На ножах
1870
Глава семнадцатая
Ларисина тайна
В то самое время, как в Аленином Верхе происходили описанные события, Александра Ивановна Синтянина, пройдя темными переходами, отворила дверь в комнату Лары и изумилась, что здесь была совершенная темнота.
Молодой женщине вдруг пришло в мысль: не сделала ли чего-нибудь с собою Лариса, по меньшей мере не покинула ли она внезапно этого неприветливого и страшного дома и не ушла ли куда глаза глядят?

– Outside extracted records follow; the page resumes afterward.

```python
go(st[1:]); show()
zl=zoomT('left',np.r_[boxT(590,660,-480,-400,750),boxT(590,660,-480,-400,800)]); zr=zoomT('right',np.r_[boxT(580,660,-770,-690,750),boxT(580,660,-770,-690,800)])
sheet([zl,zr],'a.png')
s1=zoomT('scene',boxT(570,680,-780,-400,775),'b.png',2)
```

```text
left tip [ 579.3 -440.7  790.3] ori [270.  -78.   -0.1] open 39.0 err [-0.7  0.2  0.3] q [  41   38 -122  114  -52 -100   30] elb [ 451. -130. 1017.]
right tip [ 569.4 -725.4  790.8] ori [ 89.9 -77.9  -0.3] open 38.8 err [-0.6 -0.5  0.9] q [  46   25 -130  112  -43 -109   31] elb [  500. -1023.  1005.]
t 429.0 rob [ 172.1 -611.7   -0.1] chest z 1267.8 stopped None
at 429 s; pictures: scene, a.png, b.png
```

Пораженная этою мыслью, Александра Ивановна остановилась на пороге. В комнате не было заметно ни малейшего признака жизни.
Александра Ивановна, безуспешно всматриваясь в эту темь, решилась позвать Ларису и, сдерживая в груди дыхание, окликнула ее тихо и нерешительно.
— Я здесь, — отозвалась ей так же тихо Лариса и сейчас же спросила, — что тебе от меня нужно, Alexandrine?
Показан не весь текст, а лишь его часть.